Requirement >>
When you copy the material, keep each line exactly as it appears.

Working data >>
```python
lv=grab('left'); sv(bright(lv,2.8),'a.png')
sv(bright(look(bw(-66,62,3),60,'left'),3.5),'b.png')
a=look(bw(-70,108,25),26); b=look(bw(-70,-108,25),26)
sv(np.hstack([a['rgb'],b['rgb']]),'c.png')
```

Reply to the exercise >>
```python
lv=grab('left'); sv(bright(lv,2.8),'a.png')
sv(bright(look(bw(-66,62,3),60,'left'),3.5),'b.png')
a=look(bw(-70,108,25),26); b=look(bw(-70,-108,25),26)
sv(np.hstack([a['rgb'],b['rgb']]),'c.png')
```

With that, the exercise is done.